Parlare di psichiatria sui social è una sfida delicata. Ma è proprio lì che Davide Bianchi, medico psichiatra e content creator, ha scelto di intervenire. Su TikTok e Instagram affronta ansia, depressione e disturbi bipolari, ovvero i contenuti più fraintesi dell’infosfera digitale. Con oltre 27mila follower su TikTok e 10mila su Instagram, Bianchi costruisce uno spazio dove la salute mentale viene spiegata con rigore clinico e linguaggio accessibile, contrastando una narrazione spesso dominata da semplificazioni, diagnosi fai-da-te e disinformazione travestita da empatia.

“Tutti parlavano di psichiatria, tranne gli psichiatri”, spiega a Wired.it lo specialista. La molla che lo ha spinto ad aprire un profilo è stato un video virale in cui alcuni adolescenti classificavano gli psicofarmaci “come fossero i gusti del gelato”. Da allora, ha deciso di intervenire in prima persona, offrendo una narrazione autorevole e, soprattutto, responsabile.

Un canale diretto, ma con molte cautele

TikTok è la piattaforma che Bianchi giudica più adatta: “Se ben indirizzato, l’algoritmo restituisce un feed davvero informativo”. Le clip diventano uno spazio di confronto reale, in cui arrivano decine di domande e commenti. Su Instagram e Facebook, aggiunge, prevale invece l’interazione con persone già conosciute, e aumenta il rischio di giudizio o confronto.

Il punto, però, è un altro: essere dottore e comunicatore impone limiti netti. “Distinguo sempre tra informazione e terapia. Non faccio diagnosi né suggerisco trattamenti. Uso disclaimer chiari e, in caso di urgenze, indirizzo subito al 118”. La moderazione automatica delle piattaforme, però, complica le cose: contenuti clinicamente validi finiscono penalizzati, mentre video acchiappaclick su “guarigioni miracolose” conquistano spazio in homepage. E qui la responsabilità del medico diventa ancora più evidente.

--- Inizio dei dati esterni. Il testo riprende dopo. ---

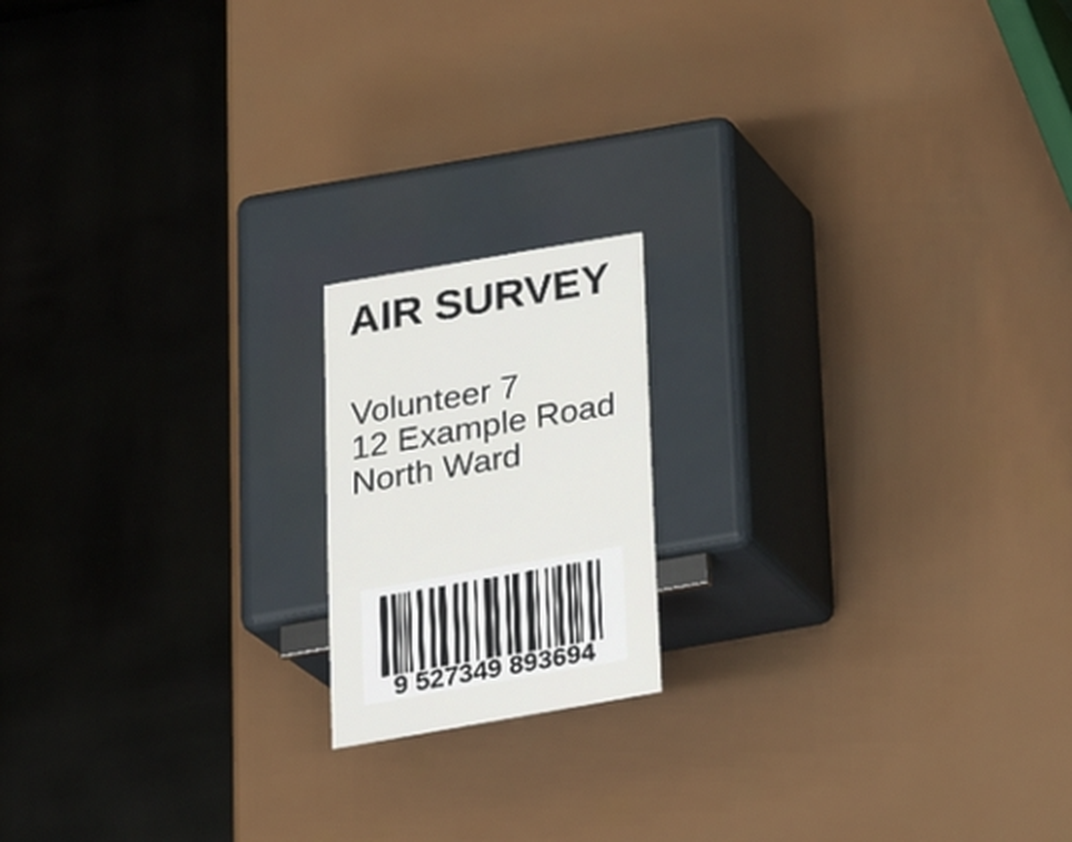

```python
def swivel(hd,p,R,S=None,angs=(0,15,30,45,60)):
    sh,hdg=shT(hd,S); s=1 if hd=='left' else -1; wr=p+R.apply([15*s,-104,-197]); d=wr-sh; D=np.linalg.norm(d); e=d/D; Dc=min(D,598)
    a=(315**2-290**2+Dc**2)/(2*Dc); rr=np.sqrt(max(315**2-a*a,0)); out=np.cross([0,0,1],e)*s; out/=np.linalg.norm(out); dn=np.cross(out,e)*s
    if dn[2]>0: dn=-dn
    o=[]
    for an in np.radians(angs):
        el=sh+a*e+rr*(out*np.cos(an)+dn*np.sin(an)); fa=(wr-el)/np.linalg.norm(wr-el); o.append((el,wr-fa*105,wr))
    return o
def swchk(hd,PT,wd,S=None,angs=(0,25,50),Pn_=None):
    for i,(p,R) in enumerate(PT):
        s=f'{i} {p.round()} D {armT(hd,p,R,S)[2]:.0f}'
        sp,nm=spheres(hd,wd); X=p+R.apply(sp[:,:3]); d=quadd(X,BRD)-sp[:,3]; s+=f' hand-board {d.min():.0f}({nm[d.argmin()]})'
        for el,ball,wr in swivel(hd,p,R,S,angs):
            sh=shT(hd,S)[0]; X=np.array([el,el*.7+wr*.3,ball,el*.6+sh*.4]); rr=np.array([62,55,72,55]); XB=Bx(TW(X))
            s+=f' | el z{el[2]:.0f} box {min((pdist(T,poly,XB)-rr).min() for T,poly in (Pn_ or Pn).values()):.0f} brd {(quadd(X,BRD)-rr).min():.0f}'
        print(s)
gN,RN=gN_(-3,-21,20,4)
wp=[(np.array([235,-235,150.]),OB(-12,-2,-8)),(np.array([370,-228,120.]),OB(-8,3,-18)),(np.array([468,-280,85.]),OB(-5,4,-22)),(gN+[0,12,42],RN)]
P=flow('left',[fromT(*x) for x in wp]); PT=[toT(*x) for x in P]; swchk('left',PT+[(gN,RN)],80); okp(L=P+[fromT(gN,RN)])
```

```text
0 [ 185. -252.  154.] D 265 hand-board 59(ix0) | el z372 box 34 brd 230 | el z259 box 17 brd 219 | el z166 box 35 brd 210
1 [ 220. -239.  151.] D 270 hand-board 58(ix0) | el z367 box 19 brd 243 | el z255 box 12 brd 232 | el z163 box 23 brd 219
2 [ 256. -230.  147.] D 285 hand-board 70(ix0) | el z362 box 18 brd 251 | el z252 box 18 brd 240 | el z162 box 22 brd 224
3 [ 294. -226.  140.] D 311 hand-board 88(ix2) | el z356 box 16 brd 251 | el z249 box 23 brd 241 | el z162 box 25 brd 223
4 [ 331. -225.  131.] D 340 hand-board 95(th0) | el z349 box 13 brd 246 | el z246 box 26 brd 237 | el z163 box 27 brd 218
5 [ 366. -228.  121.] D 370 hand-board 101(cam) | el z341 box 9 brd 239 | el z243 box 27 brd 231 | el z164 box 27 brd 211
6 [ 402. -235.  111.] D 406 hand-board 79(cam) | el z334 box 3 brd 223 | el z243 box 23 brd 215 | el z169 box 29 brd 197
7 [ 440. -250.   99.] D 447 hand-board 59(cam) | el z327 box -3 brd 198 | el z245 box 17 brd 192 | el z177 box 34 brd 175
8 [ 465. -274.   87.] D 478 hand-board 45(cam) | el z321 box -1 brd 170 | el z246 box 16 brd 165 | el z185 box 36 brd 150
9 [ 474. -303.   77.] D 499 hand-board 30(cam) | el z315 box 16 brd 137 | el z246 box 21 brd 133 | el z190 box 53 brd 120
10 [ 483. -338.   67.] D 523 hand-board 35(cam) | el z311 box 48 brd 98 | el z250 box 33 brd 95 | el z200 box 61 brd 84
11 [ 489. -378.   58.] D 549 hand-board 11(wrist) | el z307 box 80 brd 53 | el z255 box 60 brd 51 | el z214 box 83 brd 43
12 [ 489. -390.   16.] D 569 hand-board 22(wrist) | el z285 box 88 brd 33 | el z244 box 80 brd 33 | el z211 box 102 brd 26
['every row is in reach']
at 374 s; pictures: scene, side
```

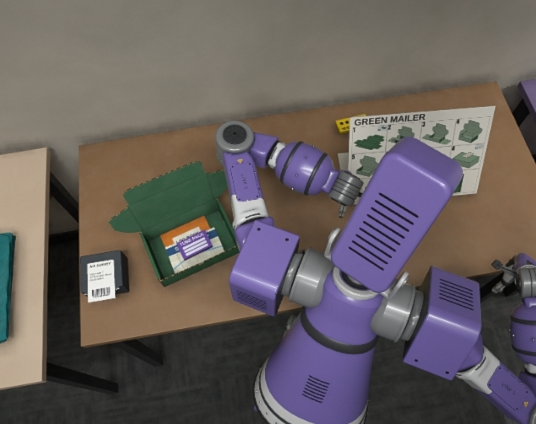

Bianchi insiste su un concetto fondamentale: parlare di salute mentale online è possibile, ma solo se si è trasparenti sui limiti e si evitano semplificazioni. “Nessun argomento è di per sé inadatto ai social, purché trattato con rigore scientifico. La complessità dei disturbi non si riduce a una checklist o a una formula in tre step tipiche dei contenuti virali o delle challenge da social. Il mio approccio è trasparente sui limiti, sulla complessità dei disturbi mentali e sui tempi realistici di un percorso terapeutico”.